„Duddits“ ist für manche vielleicht das Lieblingsbuch unter den Romanen Kings. Deshalb will ich den Roman nicht abwerten, sondern nur nachvollziehbar machen, warum es mein Lieblingsbuch nicht sein kann.
Zu Beginn, die Vorstellung von „Biber“, einem der vier Protagonisten, fand ich am besten. Eine gehaltvolle prägnante Kurzgeschichte über Männer, die ins Hintertreffen geraten sind und sich dort mit fragwürdigen Trostpflastern geschmacklos einrichten, weil sie den Mut verloren haben.
Abgesehen von dieser „Kurzgeschichte“ habe ich in dem Roman kaum besonders Gehaltvolles gefunden, wie z.B. die unübertreffbaren Charakterstudien von Psychopathen in „The Stand, das letzte Gefecht„, die jedes Psychiatrielehrbuch in den Schatten stellen.
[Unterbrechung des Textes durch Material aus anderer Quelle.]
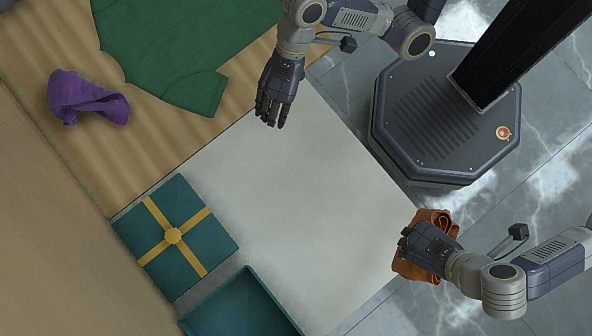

Attraktiv ist der Roman vor allem für Leute, die Geschichten mit Telepathie mögen. Telepathie hat hier einen großen Auftritt. Ich persönlich fand das ermüdend, weil ich es nicht einfach finde, eine klare Vorstellung davon zu bekommen, was King da schreibt. Für mich ist das unanschaulich. Wie sich jemand telepathisch verdreifacht muß ich nicht verstehen, und ich will es auch gar nicht verstehen. Aber wie alles Unverständliche macht es das Lesen unangenehm.
Aber wie man sieht, war die Spannung ja groß genug, um weiterzulesen.
Und nicht nur die Spannung. Der Roman weist auch die andern Stärken Kings auf: Charakter- und Interaktionsschilderungen so lebendig geschrieben, daß sie sich wie von selbst lesen und ein lebendiges Bild entstehen lassen.
Allerdings: Grundsätzlich nicht unproblematisch finde ich Geschichten von Menschen mit Intelligenzbeeinträchtigung, die besondere Fähigkeiten haben. Was ist mit denen – und das sind die meisten – die keine besonderen Fähigkeiten haben: Sind die es weniger wert, im Leben von andern Menschen eine wichtige Rolle zu spielen?
Geschichten wie die von Duddits nähren außerdem die Illusion einer ausgleichenden Gerechtigkeit. Aber die gibt es nicht: Häßliche sind manchmal auch dumm, und Leute, die super sexy aussehen, manchmal auch super intelligent. Das ist richtig gemein. Aber das ist so.
An ausgleichender Gerechtigkeit gibt es nur das, was wir Menschen unter uns selber schaffen durch leidenschaftliche Solidarität.